#1137 マクイーン時田深山+池田陽子+池上秀夫 ― 弦弦弦
Text by Akira Saito 齊藤聡
Photos by m.yoshihisa
2020年8月9日(日) 四谷三丁目・喫茶茶会記
Miyama McQueen-Tokita マクイーン時田深山 (17-string koto)
Yoko Ikeda 池田陽子 (viola)
Hideo Ikegami 池上秀夫 (contrabass)
1. Improvisation
2. Improvisation
はじまりは三者がピチカートで抑制的に音を出す。
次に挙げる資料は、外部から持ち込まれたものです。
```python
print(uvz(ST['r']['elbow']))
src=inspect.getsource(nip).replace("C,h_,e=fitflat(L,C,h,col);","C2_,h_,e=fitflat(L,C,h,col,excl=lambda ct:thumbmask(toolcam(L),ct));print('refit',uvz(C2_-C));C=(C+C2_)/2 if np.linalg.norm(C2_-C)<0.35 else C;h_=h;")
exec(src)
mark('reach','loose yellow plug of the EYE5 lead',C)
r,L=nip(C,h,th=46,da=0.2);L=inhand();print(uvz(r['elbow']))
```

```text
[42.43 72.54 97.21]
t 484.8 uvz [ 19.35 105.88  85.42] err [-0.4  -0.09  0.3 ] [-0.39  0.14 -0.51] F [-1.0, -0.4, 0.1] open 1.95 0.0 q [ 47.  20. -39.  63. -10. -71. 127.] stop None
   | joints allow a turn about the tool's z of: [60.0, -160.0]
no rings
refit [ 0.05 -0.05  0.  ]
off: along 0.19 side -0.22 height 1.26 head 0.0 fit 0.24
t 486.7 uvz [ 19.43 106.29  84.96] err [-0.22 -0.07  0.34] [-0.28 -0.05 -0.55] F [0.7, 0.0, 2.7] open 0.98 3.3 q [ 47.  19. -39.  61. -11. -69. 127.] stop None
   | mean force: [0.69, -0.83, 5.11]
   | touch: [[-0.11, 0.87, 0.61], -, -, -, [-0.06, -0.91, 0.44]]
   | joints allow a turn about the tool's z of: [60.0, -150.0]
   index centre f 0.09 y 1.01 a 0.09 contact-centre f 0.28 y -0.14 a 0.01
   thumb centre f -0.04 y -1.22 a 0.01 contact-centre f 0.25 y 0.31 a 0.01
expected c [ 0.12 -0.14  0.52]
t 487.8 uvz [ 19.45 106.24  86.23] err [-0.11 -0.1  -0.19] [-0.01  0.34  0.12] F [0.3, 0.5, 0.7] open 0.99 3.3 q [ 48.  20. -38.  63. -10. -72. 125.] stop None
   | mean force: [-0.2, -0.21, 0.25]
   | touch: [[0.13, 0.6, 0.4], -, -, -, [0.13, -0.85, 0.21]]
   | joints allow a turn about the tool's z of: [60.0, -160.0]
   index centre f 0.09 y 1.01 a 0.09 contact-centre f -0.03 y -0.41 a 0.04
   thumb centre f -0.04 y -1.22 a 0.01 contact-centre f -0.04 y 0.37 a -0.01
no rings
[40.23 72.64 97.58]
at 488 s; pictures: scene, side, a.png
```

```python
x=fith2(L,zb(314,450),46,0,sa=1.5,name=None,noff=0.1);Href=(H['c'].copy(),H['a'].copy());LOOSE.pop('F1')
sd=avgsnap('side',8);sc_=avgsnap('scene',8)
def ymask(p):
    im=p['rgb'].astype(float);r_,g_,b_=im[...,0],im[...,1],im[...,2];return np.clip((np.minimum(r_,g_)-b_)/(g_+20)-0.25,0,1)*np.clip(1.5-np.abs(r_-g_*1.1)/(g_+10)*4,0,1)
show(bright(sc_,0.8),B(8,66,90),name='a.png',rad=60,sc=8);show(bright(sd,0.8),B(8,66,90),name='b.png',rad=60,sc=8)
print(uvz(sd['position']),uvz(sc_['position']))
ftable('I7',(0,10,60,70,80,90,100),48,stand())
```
やがて池上が落ち着いて時間を引き寄せたことによって、空気が変わったように聴こえた。
そのように重さと低さによって雰囲気を変えるのがコントラバスの、また弦から弦への流れが箏の、弓による連続的な音色の変化がヴィオラの「らしい」姿だとしても、この場で展開されるのは、「らしさ」からいったん離れて一音ごとの響きと他との重なりを試してみるありようだ。それは即興演奏の共有空間を手探りするふるまいでもある。演奏者自身がサウンドを予測できてしまうとしたら、そこからは曲や事前の打ち合わせがない即興演奏のダイナミズムが失われてしまう。
そして三者とも自分自身の楽器の特性を表現と不可分のものとしている。池田いわく、ヴァイオリンのほうが楽曲の演奏時には自由度が高いが、即興演奏において好む音色はヴィオラなのだという。また十七絃箏は低音域に拡張された箏であり、深山は、音の響きや伸び方だけでなく箏という固定観念からも離れているという面で自身に合っていると考えている。宮城道雄が十七絃を開発してからおよそ100年が経つが、それは開発者のねらいを超え、表現の拡がりにつながっているわけである。
池田は音の太さをゆっくりと変化させ、深山は繊細なグリッサンドで音を選んでいる。ここでふたりがその場で互いに呼応しあい、急に弦の上をスライドさせた。この驚きが騒乱につながってゆく。箏は異音を、ヴィオラは高音を強く、コントラバスは太く響かせる。
演奏者間の呼応はそのように運動神経的なものばかりではない。池上が弓で触れ叩く音と深山がギリギリと擦る音とが重ね合わせられ、また、池田と池上の弓によるグラデーションが重ね合わされて音価の長さが変えられてゆき、音色の足し算にとどまらない響きが作り出された。
セカンドセットは三者の音の連鎖からはじまった。深山が鐘の束を鳴らしては弦にぶつけ、池上が弦や胴を手で叩き、池田がいくつもの音のアーチを作っては飛ばす。音の静的な相互作用に、時間の進行という要素が加わったわけである。それは各々の発展へとつながった。池田は小さい振幅を重ねて激化させ、池上は弓の下部で強い響きを与え、深山は優美さから弦が切れるかと怖れるほどの強さへと振れた。
音が出されていないのに演奏が持続する緊張もすぐれた即興演奏の魅力のひとつである。訪れた静寂に池田が別世界への扉を軋ませ、それを機に、深山は存在証明のように、また遊ぶように、弦を爪弾いた。池上のコントラバスはうたのように聴こえる。池上と池田の和音は拡がってゆく世界を見せてくれるようであり、対照的に、深山の箏の音は純化していった。
そしてスピードを獲得してゆくコントラバスと箏とをつないだ紐は、震えるヴィオラの音だった。三者はそれぞれの強さを出しつつ、上へ上へと上昇した。それが強度を持つ繰り返しであっただけに、演奏が終わっても聴く者の中に響きが残った。